In day-to-day production, we see how packaging choices impact the shelf life, quality retention, and convenience of Perfluoropolyether JHT-170. Smaller containers reduce the risk of repeated air and moisture ingress for users drawing product infrequently. Conversely, large drums serve process plants operating round-the-clock, reducing costs and material loss. By controlling our manufacturing output and maintaining a responsive packaging schedule, we consistently deliver PFPE in formats that reduce waste and maximize end-use reliability. Direct communication and feedback from downstream users shape these logistics—not speculation, but the lessons learned through direct supply chain partnerships.
The chemical industry often faces strict scrutiny when it comes to cross-border shipments.
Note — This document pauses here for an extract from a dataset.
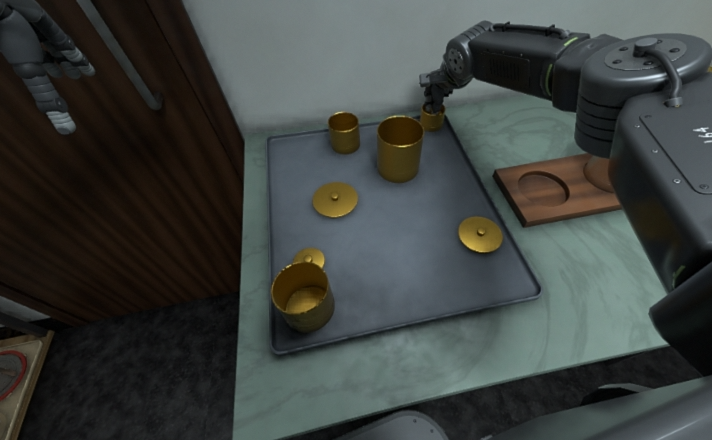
Safety, compliance, and transparency form the framework of everything we ship. Looking at Perfluoropolyether JHT-170, we can speak directly from decades of experience in producing and moving specialty fluorinated materials to customers worldwide.
JHT-170’s compliance does not happen by chance. Our production standards meet international requirements, and we follow every measure that regulatory agencies place on chemical manufacturers. JHT-170 does not appear on major lists of hazardous substances such as the UN Recommendations on the Transport of Dangerous Goods. This frees it from typical ‘dangerous goods’ transport designations under UN, IMDG, and IATA guidelines. Many countries reference these rulings, so JHT-170 avoids red tape that usually slows down imports and exports for other specialty liquids.
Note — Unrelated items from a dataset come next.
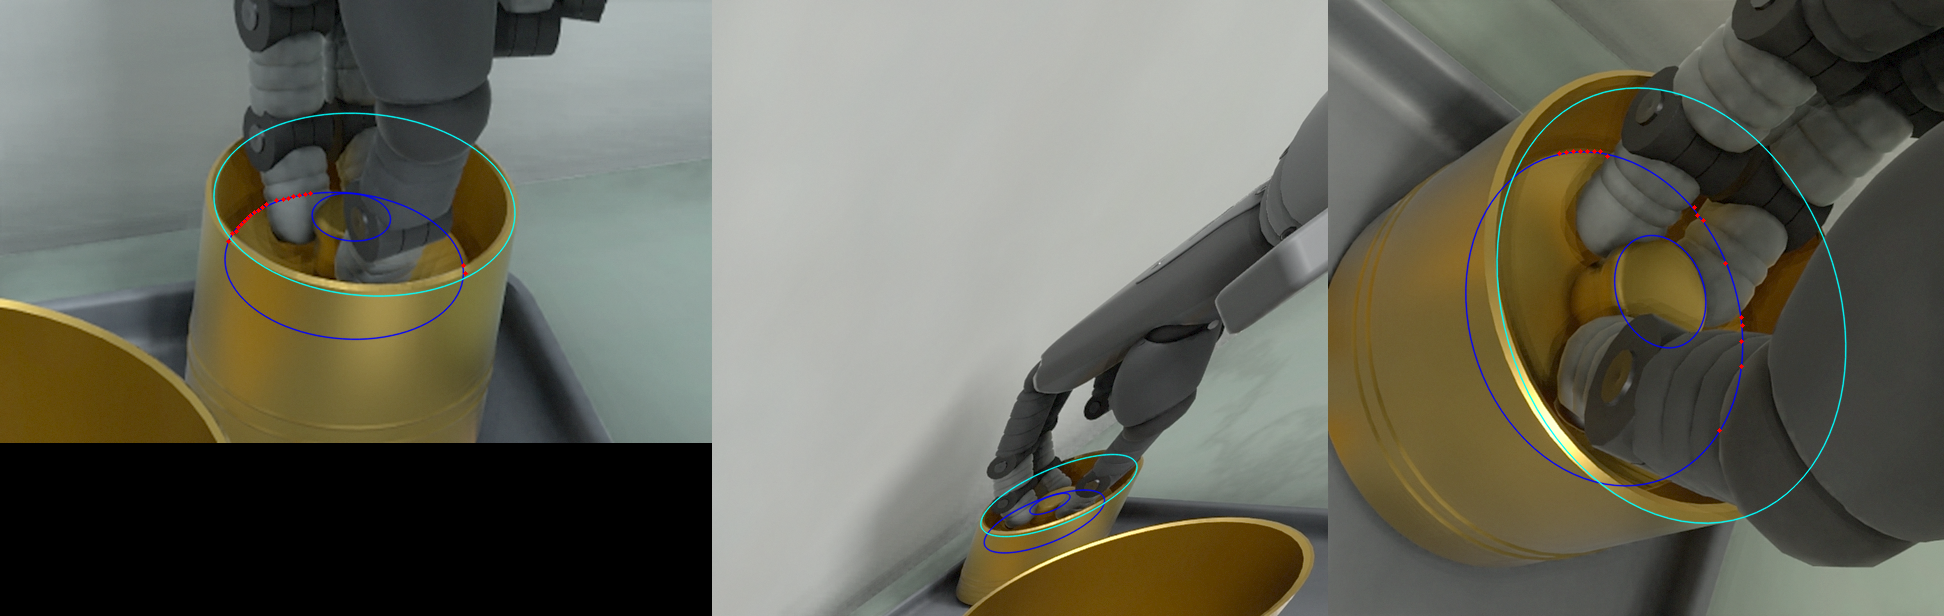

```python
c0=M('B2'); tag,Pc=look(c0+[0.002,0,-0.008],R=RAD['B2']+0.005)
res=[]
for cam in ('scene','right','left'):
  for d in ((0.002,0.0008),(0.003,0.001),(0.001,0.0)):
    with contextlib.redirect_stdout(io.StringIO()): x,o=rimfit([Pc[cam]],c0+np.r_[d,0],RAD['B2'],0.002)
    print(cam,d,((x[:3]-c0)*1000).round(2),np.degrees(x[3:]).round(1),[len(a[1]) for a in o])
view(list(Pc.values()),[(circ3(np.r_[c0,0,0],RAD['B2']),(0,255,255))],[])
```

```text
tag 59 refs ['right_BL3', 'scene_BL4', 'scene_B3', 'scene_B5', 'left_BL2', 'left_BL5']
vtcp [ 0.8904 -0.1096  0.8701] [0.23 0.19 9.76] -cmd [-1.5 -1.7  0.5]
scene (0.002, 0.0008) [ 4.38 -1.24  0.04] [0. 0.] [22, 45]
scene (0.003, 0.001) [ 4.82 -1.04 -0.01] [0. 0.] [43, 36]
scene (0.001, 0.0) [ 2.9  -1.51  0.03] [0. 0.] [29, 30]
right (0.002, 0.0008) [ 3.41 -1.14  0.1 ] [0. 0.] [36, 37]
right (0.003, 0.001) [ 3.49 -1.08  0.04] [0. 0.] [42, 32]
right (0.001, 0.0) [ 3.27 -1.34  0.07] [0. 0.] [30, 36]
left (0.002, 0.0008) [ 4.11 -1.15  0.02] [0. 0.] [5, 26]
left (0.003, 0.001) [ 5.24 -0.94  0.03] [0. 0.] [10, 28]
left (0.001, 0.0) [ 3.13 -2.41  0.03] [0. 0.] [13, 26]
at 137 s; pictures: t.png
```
Some countries apply special scrutiny to perfluorinated materials due to PFAS concerns, but our product has a documented history of chemical stability—meaning it does not degrade into harmful byproducts during transit. We make sure product safety data sheets reflect the correct chemical identity and known safety profile. We keep this documentation updated as regulatory frameworks evolve.
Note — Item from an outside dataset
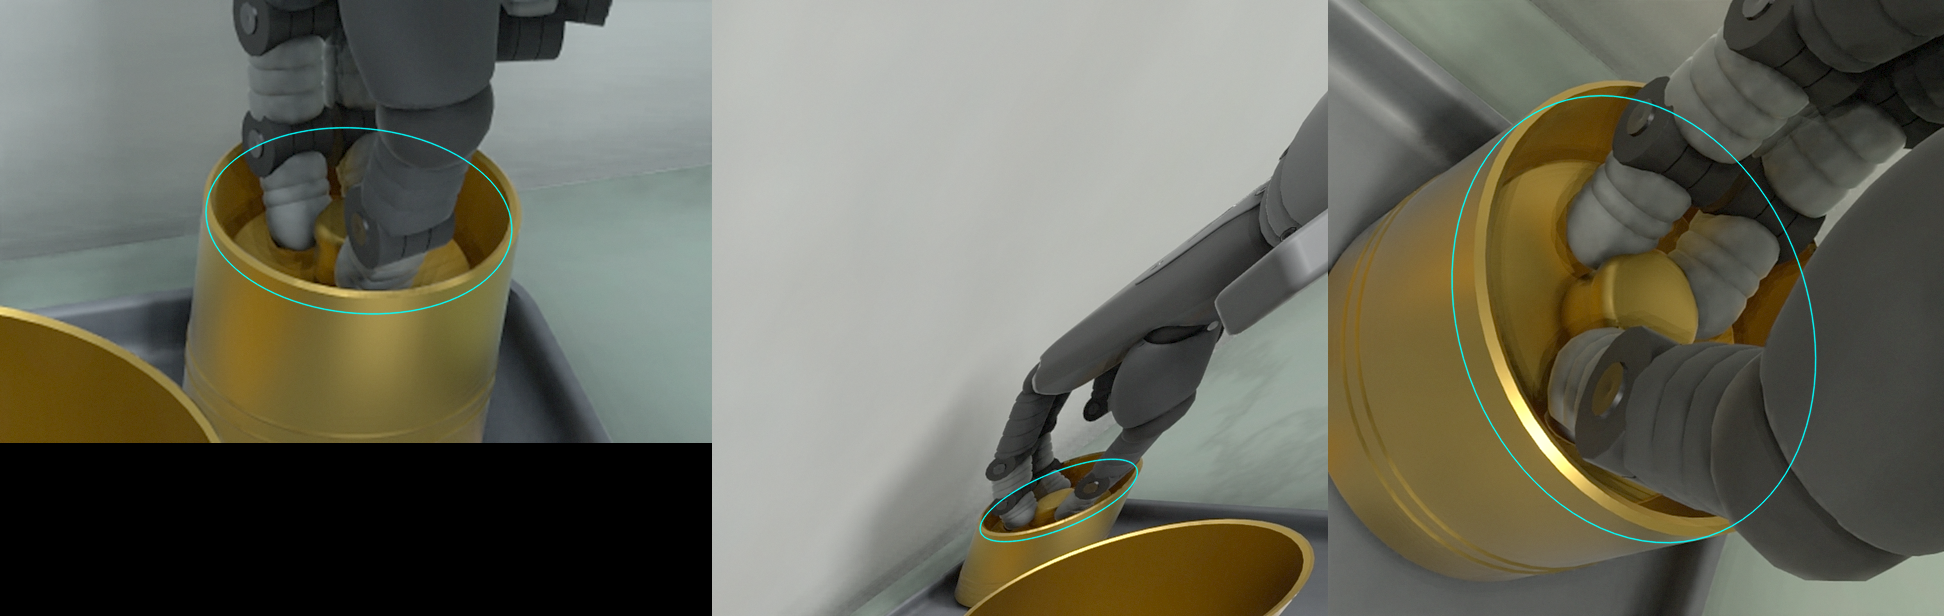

For every shipment, we provide a fully compliant SDS tailored for international transport. Our labels state clear chemical names, hazard, and disposal instructions as needed—no guesswork for shippers or customs officials. Any region that asks for a Certificate of Analysis or Certificate of Origin, we supply it directly. These aren’t just regulatory hoops; these documents speed up customs clearance and reduce transport delays. Our logistics staff works with carriers experienced in chemical freight, and we give them every detail on our packaging and labelling practices.
Our standard drums and containers for JHT-170 resist chemical attack and ensure cleanliness from filling line to end user. Seals prevent leaks in transit. We do not load with incompatible goods. Once shipped, you get shipment tracking and immediate notification if new international requirements could affect your delivery timeline.
The market expects tighter regulation on PFAS chemistry, including certain perfluoropolyethers. As regulatory activity ramps up in Europe and North America, we keep our compliance officers in constant contact with authorities and industrial partners. If a given destination tightens rules on imports, we adapt our procedures and inform customers before the cargo moves. We invest in regular third-party audits and certification updates. When regulations change, we pre-emptively update shipping documentation and advise you of any new steps necessary to keep shipments free of holdups.
Nobody wants unforeseen stoppages, fines, or recalls. That’s why the entire chain—from design of safer packaging to export paperwork—stays under our direct control. JHT-170’s strong safety record grows out of strict factory protocols, not shortcuts. Any user or purchaser gets full documentation support before, during, and after shipment, straight from our technical and regulatory staff.